For those not wanting to watch the video i had written up what i said and yes i did say "phenomena" wrong in the video hahaha it was misspelled when i read it.

Text: (Note: Its in a Spoiler due to its size)

EDIT: Spoilers Dont Work >_> its in a Quote for now..

What Does it do?: Quantum Entanglement Device (QED)

Hey Guys today im talking specifically about the Quantum Entaglement Device or QED for short for the

next Zombie map "Moon" in the Rezurrection Zombie Pack. This so called QED is said to tap into the

theories behind Quantum Mechanics, so for today i have come up with a new small mini Series Called

"What Does it do?". In this i will try my best to make you understand some things behind Quantum

Mechanics and what this QED may possibly do. To Start Quantum mechanics is the body of scientific

principles which attempts to explain the behavior of matter and its interactions with energy on the

scale of atoms and atomic particles.

The Schrödinger cat paradox:

The Schrödinger cat paradox is about a cat, confined in a cage together with a radioactive

atomic nucleus having a probability 1/2 of decaying within the next hour. If the nucleus decays,

a contraption is set into motion causing the cat to die, if not then the cat stays alive.

This process is assumed to result in a superposition of a living and a dead cat

(so-called `Schrödinger cat state').

As originally conceived by Schrödinger, the cat is acting as a macroscopic measuring instrument

for registering the decay of a microscopic particle. The `cat paradox' is about the physical

meaning of the `Schrödinger cat state' it is sometimes called a state of "suspended animation"),

in which the cat is thought to be neither alive nor dead, but just to possess (ontological)

probabilities to manifest itself as `alive' or `dead' if it is observed. It is felt as paradoxical

that in `realist individual-particle interpretations' it is impossible to attribute the value `alive'

or `dead' to a cat described by a `Schrödinger cat state', but that it seems necessary to invoke

observation to change the cat into either alive or dead.
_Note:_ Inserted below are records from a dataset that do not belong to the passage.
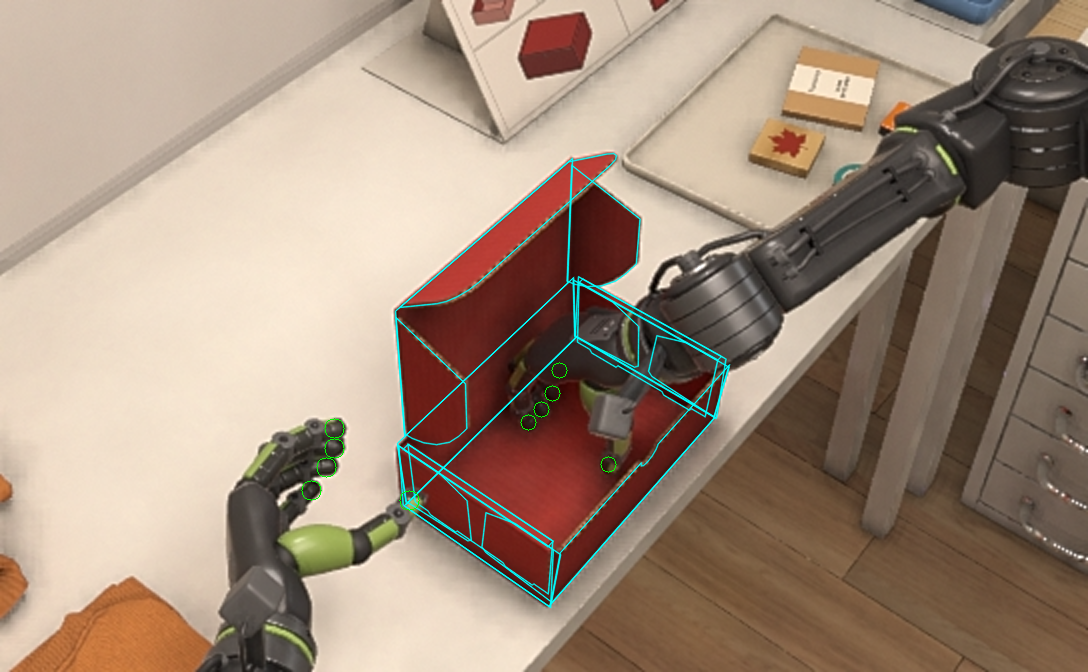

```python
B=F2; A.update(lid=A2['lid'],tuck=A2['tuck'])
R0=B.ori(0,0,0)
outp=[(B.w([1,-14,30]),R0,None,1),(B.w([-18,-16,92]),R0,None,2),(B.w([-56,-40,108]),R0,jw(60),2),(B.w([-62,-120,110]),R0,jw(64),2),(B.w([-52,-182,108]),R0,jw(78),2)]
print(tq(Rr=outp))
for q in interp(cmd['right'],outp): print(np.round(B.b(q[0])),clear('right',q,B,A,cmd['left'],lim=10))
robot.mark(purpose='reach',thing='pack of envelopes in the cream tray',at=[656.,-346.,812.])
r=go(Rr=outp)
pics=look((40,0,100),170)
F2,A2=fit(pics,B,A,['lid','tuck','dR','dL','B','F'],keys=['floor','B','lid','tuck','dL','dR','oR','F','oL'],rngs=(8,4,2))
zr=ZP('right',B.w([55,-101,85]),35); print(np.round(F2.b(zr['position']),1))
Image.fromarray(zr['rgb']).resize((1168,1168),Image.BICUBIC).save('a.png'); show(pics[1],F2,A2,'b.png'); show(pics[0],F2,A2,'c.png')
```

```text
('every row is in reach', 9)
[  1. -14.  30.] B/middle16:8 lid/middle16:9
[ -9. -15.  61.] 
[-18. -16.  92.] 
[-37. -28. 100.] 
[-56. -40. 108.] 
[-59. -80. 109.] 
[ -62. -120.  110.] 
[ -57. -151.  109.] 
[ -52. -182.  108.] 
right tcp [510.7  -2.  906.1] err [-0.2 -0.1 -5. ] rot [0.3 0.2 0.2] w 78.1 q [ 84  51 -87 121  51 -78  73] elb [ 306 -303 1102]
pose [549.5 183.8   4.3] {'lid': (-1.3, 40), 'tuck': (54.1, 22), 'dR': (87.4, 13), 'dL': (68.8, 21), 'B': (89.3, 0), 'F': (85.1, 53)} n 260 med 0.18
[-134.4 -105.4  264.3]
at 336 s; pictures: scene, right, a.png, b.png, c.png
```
In Terms: Who knows? Looking in the box would alter the reality. It's impossible to tell!

Designed to illustrate the difficulty of determining reality, this thought problem implies

that the cat is both alive and dead until we open the box.

Using quantum entanglement:

Quantum-mechanical phenomena such as quantum teleportation, the EPR paradox, or

quantum entanglement might appear to create a mechanism that allows for faster-than-light (FTL)

communication or time travel, and in fact some interpretations of quantum mechanics such as the

Bohm interpretation presume that some information is being exchanged between particles instantaneously

in order to maintain correlations between particles. This effect was referred to as "spooky action

at a distance" by Einstein. Nevertheless, the fact that causality is preserved in quantum mechanics

is a rigorous result in modern quantum field theories, and therefore modern theories do not allow

for time travel or FTL communication. In any specific instance where FTL has been claimed, more

detailed analysis has proven that to get a signal, some form of classical communication must

also be used. The no-communication theorem also gives a general proof that quantum entanglement

cannot be used to transmit information faster than classical signals. The fact that these quantum

phenomena apparently do not allow FTL time travel is often overlooked in popular press coverage

of quantum teleportation experiments. How the rules of quantum mechanics work to

preserve causality is an active area of research.

In Terms When the QED is used on the zombies it will Teleport them away or send them to a paradox.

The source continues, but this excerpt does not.